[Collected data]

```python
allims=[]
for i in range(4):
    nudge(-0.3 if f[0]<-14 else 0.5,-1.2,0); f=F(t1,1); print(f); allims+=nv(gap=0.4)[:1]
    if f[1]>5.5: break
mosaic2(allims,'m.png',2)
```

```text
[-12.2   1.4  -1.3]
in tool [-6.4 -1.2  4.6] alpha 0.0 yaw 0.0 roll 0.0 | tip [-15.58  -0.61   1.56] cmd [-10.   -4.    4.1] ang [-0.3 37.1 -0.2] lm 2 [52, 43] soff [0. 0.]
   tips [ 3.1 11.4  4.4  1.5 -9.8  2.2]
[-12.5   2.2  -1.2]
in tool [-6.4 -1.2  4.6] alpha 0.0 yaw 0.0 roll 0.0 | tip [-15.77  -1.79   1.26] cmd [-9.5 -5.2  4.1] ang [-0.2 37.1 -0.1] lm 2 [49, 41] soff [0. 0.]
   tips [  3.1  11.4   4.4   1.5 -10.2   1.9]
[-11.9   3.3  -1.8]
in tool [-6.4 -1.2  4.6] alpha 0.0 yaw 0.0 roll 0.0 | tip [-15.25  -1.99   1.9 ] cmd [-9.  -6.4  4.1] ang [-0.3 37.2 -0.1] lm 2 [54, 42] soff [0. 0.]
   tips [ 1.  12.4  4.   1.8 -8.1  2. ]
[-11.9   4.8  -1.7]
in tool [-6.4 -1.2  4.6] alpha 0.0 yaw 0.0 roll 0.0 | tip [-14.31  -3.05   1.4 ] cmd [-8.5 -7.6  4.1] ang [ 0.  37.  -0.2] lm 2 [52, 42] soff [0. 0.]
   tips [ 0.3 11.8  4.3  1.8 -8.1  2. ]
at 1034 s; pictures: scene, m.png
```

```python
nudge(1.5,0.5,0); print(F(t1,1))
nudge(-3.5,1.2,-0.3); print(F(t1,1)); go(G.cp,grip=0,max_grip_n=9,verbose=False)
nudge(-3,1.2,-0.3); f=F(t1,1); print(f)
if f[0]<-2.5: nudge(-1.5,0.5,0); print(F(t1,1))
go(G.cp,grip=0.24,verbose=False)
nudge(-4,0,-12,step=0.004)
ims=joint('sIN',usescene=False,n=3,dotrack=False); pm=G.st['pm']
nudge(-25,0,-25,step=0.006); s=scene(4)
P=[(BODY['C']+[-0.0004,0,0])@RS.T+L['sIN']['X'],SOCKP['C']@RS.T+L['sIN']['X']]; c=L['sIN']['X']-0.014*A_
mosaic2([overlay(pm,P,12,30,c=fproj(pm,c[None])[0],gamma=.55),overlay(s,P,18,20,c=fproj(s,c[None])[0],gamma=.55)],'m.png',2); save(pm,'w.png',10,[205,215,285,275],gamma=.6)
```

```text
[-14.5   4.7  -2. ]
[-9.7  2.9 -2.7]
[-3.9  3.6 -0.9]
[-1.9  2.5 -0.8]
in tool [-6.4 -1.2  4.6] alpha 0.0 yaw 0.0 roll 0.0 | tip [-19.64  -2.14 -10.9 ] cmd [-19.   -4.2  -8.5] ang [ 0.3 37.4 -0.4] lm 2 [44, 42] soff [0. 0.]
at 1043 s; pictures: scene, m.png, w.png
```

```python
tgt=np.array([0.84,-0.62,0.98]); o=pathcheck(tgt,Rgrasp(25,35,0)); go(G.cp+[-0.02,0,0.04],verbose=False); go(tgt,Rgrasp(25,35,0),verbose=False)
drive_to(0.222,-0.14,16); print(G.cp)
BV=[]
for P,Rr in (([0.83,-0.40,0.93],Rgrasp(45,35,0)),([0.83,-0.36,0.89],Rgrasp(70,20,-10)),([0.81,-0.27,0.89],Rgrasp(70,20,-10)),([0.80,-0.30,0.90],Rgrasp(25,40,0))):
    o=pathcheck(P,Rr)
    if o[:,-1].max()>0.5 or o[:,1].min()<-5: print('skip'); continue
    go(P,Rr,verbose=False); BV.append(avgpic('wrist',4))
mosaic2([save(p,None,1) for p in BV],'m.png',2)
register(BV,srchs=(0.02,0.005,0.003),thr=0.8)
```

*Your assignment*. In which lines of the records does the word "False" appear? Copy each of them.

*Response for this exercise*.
nudge(-3.5,1.2,-0.3); print(F(t1,1)); go(G.cp,grip=0,max_grip_n=9,verbose=False)
go(G.cp,grip=0.24,verbose=False)
ims=joint('sIN',usescene=False,n=3,dotrack=False); pm=G.st['pm']
tgt=np.array([0.84,-0.62,0.98]); o=pathcheck(tgt,Rgrasp(25,35,0)); go(G.cp+[-0.02,0,0.04],verbose=False); go(tgt,Rgrasp(25,35,0),verbose=False)
    go(P,Rr,verbose=False); BV.append(avgpic('wrist',4))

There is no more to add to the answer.